Continued Feasibility and Success of a Non-Opioid Pathway for Postoperative Pain after Ureteroscopy
David W. Sobel, MD, Nikolas A. Moring, MS, Mohannad A. Awad, MD, Kevan M. Sternberg, MD
University of Vermont, Burlington, VT
BACKGROUND: The opioid crisis continues to be a major focus in the United States. The contribution of physician prescribing patterns and the need for improvement in the medical community have been increasingly addressed in the literature. We have previously reported on the feasibility of implementing a non-opioid protocol for outpatient ureteroscopy (URS) with stent placement. Our initial experience demonstrated the success of a non-opioid approach for pain control and stent-related symptoms. In this study, we report our extended experience over a 26 month period.
METHODS: Charts of patients who underwent URS with stent placement by a single surgeon from November 2016 to February 2019 were retrospectively reviewed.
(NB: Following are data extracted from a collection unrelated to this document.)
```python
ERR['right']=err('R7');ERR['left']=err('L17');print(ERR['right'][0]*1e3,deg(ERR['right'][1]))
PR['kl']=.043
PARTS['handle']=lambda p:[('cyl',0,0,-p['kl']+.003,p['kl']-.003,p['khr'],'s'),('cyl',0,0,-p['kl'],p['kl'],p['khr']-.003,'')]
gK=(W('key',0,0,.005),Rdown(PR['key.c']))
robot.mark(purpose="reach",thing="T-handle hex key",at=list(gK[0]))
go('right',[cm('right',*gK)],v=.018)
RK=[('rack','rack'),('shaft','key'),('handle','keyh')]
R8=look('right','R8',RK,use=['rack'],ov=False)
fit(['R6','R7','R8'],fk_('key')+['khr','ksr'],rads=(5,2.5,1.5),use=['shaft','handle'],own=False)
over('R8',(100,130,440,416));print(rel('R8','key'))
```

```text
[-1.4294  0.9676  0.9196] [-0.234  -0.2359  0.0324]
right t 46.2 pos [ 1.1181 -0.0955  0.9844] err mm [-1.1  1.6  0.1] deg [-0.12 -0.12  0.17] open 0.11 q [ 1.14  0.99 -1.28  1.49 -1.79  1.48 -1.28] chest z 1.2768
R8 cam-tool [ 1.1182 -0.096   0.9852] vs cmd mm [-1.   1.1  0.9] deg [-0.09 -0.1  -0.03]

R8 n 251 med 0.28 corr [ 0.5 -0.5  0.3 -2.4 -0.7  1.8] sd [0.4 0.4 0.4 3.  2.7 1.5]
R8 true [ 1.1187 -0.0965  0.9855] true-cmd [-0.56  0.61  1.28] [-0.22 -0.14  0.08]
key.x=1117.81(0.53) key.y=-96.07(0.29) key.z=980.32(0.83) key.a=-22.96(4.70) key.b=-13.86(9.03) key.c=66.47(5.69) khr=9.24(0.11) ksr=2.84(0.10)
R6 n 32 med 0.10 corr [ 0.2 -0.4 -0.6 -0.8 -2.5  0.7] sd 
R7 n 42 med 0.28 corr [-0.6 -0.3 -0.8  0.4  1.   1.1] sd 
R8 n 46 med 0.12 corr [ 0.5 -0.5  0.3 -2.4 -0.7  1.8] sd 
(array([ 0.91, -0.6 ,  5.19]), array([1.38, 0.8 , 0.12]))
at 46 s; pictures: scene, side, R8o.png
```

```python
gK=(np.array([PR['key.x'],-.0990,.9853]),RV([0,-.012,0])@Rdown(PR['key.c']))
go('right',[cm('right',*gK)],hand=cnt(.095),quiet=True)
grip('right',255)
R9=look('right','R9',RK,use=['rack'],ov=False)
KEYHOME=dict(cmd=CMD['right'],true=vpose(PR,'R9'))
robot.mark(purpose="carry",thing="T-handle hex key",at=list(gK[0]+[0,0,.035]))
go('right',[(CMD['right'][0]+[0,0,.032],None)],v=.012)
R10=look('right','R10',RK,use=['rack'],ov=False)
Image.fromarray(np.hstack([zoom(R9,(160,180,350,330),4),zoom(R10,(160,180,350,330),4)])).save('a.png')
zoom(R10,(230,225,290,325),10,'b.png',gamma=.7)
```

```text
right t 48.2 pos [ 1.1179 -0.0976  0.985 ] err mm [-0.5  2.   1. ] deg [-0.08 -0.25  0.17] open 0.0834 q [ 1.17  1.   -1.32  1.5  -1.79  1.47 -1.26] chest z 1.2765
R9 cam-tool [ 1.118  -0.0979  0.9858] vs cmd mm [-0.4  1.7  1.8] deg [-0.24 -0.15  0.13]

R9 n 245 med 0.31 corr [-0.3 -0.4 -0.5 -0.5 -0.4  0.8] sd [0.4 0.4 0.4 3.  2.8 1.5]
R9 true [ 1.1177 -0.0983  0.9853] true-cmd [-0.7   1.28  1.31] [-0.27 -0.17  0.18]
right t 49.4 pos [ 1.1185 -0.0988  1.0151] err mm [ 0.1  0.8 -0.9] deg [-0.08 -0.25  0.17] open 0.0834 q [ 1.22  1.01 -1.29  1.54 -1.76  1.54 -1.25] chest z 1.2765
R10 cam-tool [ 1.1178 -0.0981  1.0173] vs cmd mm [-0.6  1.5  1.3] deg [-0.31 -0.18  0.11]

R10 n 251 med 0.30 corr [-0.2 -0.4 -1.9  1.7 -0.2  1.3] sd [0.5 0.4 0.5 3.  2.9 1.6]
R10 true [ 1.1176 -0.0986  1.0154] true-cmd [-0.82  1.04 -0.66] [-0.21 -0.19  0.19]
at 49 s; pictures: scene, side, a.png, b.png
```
During this time period, efforts were made to substitute opioid pain medications on discharge for either no prescription or diclofenac, an NSAID. All patients received similar adjunct medications including tamsulosin, tylenol, and pyridium. Patients with an allergy to NSAIDs or CKD stage II or greater were excluded from the non-opioid pathway as they were unable to be prescribed NSAIDS. Frequency of postoperative adverse events including visits to the emergency room (ER) for stent-related symptoms, stent-related clinic telephone calls, and requests for prescription refills for pain medication were measured.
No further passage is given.